CMStatistics 2016: Start Registration
View Submission - CMStatistics
B1399
Title: Model parameterisations using causal quantities Authors:  Robin Evans - University of Oxford (United Kingdom) [presenting]
Vanessa Didelez - Leibniz Institute for Prevention Research and Epidemiology - BIPS, University of Bremen (Germany)
Abstract: Many causal parameters of interest are marginal quantities: that is, they are formed by averaging over a real or hypothetical population. Several authors have noted the practical difficulties of dealing with such quantities. This is due to the apparent incompatibility of a marginal parameterisation involving the causal quantity of interest and conditional parametric models used for dealing with confounding (either observed or unobserved). In some cases, the so-called $g$-null paradox implies that it is logically impossible for the conditional models and the marginal null hypothesis to hold simultaneously. This means that even simulating from the null model to test new methods is not always possible, let alone performing likelihood-based inference.

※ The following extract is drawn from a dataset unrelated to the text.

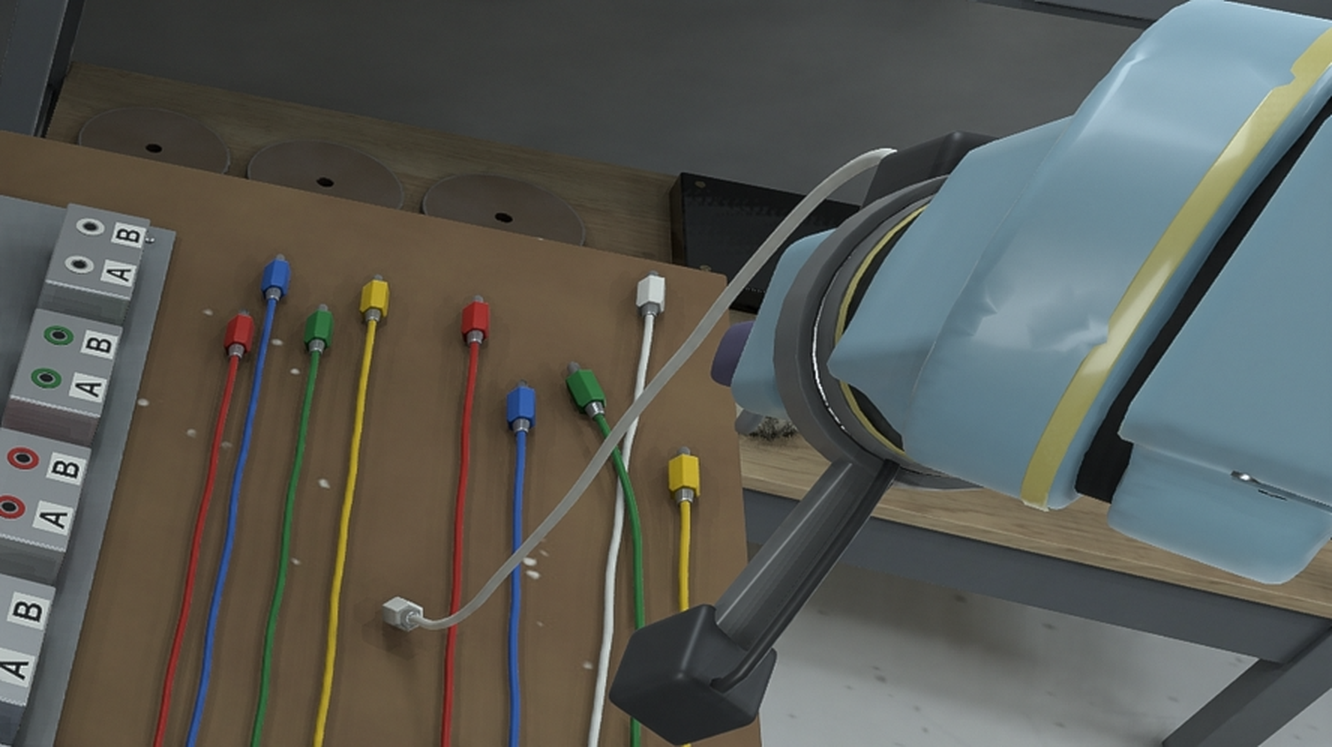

We adapt a previous marginal parameterisations to causal models, allowing us to parameterise a wide range of causal models including marginal structural models (MSMs), Cox MSMs and structural nested models. This makes it easy to simulate from and fit models; to introduce possibly high-dimensional individual-level covariates; and to include additional assumptions such as stationarity or symmetry. Our approach also avoids the null paradox where possible, and makes transparent when it is unavoidable by assumption.